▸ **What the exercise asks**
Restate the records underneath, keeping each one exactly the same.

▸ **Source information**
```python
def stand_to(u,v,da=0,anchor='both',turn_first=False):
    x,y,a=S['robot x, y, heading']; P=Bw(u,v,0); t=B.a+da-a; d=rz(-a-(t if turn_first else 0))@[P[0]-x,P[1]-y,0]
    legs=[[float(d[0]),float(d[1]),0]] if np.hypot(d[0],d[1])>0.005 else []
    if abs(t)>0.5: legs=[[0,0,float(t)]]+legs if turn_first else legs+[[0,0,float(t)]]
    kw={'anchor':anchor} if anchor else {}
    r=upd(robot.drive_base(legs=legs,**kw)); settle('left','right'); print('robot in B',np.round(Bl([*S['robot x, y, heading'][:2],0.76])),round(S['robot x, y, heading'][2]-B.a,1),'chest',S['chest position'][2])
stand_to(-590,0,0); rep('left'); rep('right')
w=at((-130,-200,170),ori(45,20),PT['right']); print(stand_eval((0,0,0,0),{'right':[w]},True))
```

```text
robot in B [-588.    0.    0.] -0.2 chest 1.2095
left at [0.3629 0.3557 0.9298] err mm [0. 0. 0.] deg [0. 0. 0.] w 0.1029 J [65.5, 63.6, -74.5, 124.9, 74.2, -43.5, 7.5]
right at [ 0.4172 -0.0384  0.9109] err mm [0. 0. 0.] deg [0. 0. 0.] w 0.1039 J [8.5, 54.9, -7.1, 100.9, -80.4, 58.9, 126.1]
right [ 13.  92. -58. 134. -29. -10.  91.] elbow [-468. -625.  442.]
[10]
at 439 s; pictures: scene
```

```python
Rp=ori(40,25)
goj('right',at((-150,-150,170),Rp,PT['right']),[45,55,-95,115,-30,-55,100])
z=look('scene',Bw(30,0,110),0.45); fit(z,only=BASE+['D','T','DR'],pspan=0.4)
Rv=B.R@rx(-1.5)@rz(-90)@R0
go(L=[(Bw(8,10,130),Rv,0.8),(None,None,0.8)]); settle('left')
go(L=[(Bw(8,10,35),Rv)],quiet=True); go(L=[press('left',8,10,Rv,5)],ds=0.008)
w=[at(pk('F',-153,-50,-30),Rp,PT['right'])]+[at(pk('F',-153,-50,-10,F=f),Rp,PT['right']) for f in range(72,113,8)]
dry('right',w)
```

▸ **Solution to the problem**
```python
def stand_to(u,v,da=0,anchor='both',turn_first=False):
    x,y,a=S['robot x, y, heading']; P=Bw(u,v,0); t=B.a+da-a; d=rz(-a-(t if turn_first else 0))@[P[0]-x,P[1]-y,0]
    legs=[[float(d[0]),float(d[1]),0]] if np.hypot(d[0],d[1])>0.005 else []
    if abs(t)>0.5: legs=[[0,0,float(t)]]+legs if turn_first else legs+[[0,0,float(t)]]
    kw={'anchor':anchor} if anchor else {}
    r=upd(robot.drive_base(legs=legs,**kw)); settle('left','right'); print('robot in B',np.round(Bl([*S['robot x, y, heading'][:2],0.76])),round(S['robot x, y, heading'][2]-B.a,1),'chest',S['chest position'][2])
stand_to(-590,0,0); rep('left'); rep('right')
w=at((-130,-200,170),ori(45,20),PT['right']); print(stand_eval((0,0,0,0),{'right':[w]},True))
```

```text
robot in B [-588.    0.    0.] -0.2 chest 1.2095
left at [0.3629 0.3557 0.9298] err mm [0. 0. 0.] deg [0. 0. 0.] w 0.1029 J [65.5, 63.6, -74.5, 124.9, 74.2, -43.5, 7.5]
right at [ 0.4172 -0.0384  0.9109] err mm [0. 0. 0.] deg [0. 0. 0.] w 0.1039 J [8.5, 54.9, -7.1, 100.9, -80.4, 58.9, 126.1]
right [ 13.  92. -58. 134. -29. -10.  91.] elbow [-468. -625.  442.]
[10]
at 439 s; pictures: scene
```

```python
Rp=ori(40,25)
goj('right',at((-150,-150,170),Rp,PT['right']),[45,55,-95,115,-30,-55,100])
z=look('scene',Bw(30,0,110),0.45); fit(z,only=BASE+['D','T','DR'],pspan=0.4)
Rv=B.R@rx(-1.5)@rz(-90)@R0
go(L=[(Bw(8,10,130),Rv,0.8),(None,None,0.8)]); settle('left')
go(L=[(Bw(8,10,35),Rv)],quiet=True); go(L=[press('left',8,10,Rv,5)],ds=0.008)
w=[at(pk('F',-153,-50,-30),Rp,PT['right'])]+[at(pk('F',-153,-50,-10,F=f),Rp,PT['right']) for f in range(72,113,8)]
dry('right',w)
```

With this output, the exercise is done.